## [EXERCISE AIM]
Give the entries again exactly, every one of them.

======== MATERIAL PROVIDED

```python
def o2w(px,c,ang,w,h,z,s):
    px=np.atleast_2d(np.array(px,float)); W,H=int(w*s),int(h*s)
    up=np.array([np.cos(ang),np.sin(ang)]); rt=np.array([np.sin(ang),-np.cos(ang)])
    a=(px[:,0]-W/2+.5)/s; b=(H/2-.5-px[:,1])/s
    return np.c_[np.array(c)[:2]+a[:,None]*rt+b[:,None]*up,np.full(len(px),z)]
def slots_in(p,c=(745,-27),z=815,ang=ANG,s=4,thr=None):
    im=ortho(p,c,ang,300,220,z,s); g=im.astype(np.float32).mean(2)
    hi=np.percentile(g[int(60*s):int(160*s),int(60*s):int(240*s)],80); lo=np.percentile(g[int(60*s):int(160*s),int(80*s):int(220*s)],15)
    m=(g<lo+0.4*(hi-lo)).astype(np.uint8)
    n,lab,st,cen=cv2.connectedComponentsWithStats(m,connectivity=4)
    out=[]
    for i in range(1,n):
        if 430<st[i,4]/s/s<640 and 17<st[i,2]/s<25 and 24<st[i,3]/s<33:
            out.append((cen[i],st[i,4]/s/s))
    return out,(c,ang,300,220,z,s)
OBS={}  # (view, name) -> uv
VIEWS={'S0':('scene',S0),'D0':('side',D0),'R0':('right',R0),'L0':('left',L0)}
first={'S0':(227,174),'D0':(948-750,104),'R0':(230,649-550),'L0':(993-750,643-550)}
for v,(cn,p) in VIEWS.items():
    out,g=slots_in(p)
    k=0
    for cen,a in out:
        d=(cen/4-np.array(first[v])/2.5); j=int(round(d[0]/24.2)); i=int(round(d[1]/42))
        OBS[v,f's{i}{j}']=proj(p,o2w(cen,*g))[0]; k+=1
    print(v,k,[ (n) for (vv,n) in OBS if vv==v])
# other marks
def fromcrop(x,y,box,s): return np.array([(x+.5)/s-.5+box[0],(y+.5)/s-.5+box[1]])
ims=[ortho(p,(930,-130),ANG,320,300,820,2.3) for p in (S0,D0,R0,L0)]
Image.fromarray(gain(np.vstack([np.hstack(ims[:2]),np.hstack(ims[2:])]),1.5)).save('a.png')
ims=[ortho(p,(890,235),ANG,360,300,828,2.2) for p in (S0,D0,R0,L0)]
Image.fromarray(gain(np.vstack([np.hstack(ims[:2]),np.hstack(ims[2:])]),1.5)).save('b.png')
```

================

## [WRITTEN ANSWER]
```python
def o2w(px,c,ang,w,h,z,s):
    px=np.atleast_2d(np.array(px,float)); W,H=int(w*s),int(h*s)
    up=np.array([np.cos(ang),np.sin(ang)]); rt=np.array([np.sin(ang),-np.cos(ang)])
    a=(px[:,0]-W/2+.5)/s; b=(H/2-.5-px[:,1])/s
    return np.c_[np.array(c)[:2]+a[:,None]*rt+b[:,None]*up,np.full(len(px),z)]
def slots_in(p,c=(745,-27),z=815,ang=ANG,s=4,thr=None):
    im=ortho(p,c,ang,300,220,z,s); g=im.astype(np.float32).mean(2)
    hi=np.percentile(g[int(60*s):int(160*s),int(60*s):int(240*s)],80); lo=np.percentile(g[int(60*s):int(160*s),int(80*s):int(220*s)],15)
    m=(g<lo+0.4*(hi-lo)).astype(np.uint8)
    n,lab,st,cen=cv2.connectedComponentsWithStats(m,connectivity=4)
    out=[]
    for i in range(1,n):
        if 430<st[i,4]/s/s<640 and 17<st[i,2]/s<25 and 24<st[i,3]/s<33:
            out.append((cen[i],st[i,4]/s/s))
    return out,(c,ang,300,220,z,s)
OBS={}  # (view, name) -> uv
VIEWS={'S0':('scene',S0),'D0':('side',D0),'R0':('right',R0),'L0':('left',L0)}
first={'S0':(227,174),'D0':(948-750,104),'R0':(230,649-550),'L0':(993-750,643-550)}
for v,(cn,p) in VIEWS.items():
    out,g=slots_in(p)
    k=0
    for cen,a in out:
        d=(cen/4-np.array(first[v])/2.5); j=int(round(d[0]/24.2)); i=int(round(d[1]/42))
        OBS[v,f's{i}{j}']=proj(p,o2w(cen,*g))[0]; k+=1
    print(v,k,[ (n) for (vv,n) in OBS if vv==v])
# other marks
def fromcrop(x,y,box,s): return np.array([(x+.5)/s-.5+box[0],(y+.5)/s-.5+box[1]])
ims=[ortho(p,(930,-130),ANG,320,300,820,2.3) for p in (S0,D0,R0,L0)]
Image.fromarray(gain(np.vstack([np.hstack(ims[:2]),np.hstack(ims[2:])]),1.5)).save('a.png')
ims=[ortho(p,(890,235),ANG,360,300,828,2.2) for p in (S0,D0,R0,L0)]
Image.fromarray(gain(np.vstack([np.hstack(ims[:2]),np.hstack(ims[2:])]),1.5)).save('b.png')
```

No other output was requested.